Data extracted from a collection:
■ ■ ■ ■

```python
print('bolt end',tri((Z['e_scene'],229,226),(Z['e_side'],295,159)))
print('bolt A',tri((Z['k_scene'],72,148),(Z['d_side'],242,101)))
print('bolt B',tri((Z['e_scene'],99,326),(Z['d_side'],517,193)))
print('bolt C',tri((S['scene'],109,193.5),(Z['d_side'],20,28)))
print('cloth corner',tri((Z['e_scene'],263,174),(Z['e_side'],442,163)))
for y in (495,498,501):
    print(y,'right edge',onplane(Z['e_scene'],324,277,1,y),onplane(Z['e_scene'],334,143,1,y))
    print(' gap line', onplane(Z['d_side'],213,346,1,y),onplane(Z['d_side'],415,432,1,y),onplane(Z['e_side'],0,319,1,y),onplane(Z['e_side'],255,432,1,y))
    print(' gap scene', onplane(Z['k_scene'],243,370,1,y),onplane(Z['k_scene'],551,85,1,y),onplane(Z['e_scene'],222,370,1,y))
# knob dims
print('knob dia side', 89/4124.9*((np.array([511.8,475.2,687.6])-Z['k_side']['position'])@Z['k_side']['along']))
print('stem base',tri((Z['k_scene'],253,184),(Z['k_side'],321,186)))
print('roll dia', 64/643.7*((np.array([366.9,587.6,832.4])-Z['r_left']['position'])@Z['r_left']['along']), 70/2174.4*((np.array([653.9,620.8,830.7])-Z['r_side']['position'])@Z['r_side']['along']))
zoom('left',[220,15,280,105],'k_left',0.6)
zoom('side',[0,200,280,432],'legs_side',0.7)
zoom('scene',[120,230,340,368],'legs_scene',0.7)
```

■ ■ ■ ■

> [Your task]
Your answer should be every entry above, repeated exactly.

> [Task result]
```python
print('bolt end',tri((Z['e_scene'],229,226),(Z['e_side'],295,159)))
print('bolt A',tri((Z['k_scene'],72,148),(Z['d_side'],242,101)))
print('bolt B',tri((Z['e_scene'],99,326),(Z['d_side'],517,193)))
print('bolt C',tri((S['scene'],109,193.5),(Z['d_side'],20,28)))
print('cloth corner',tri((Z['e_scene'],263,174),(Z['e_side'],442,163)))
for y in (495,498,501):
    print(y,'right edge',onplane(Z['e_scene'],324,277,1,y),onplane(Z['e_scene'],334,143,1,y))
    print(' gap line', onplane(Z['d_side'],213,346,1,y),onplane(Z['d_side'],415,432,1,y),onplane(Z['e_side'],0,319,1,y),onplane(Z['e_side'],255,432,1,y))
    print(' gap scene', onplane(Z['k_scene'],243,370,1,y),onplane(Z['k_scene'],551,85,1,y),onplane(Z['e_scene'],222,370,1,y))
# knob dims
print('knob dia side', 89/4124.9*((np.array([511.8,475.2,687.6])-Z['k_side']['position'])@Z['k_side']['along']))
print('stem base',tri((Z['k_scene'],253,184),(Z['k_side'],321,186)))
print('roll dia', 64/643.7*((np.array([366.9,587.6,832.4])-Z['r_left']['position'])@Z['r_left']['along']), 70/2174.4*((np.array([653.9,620.8,830.7])-Z['r_side']['position'])@Z['r_side']['along']))
zoom('left',[220,15,280,105],'k_left',0.6)
zoom('side',[0,200,280,432],'legs_side',0.7)
zoom('scene',[120,230,340,368],'legs_scene',0.7)
```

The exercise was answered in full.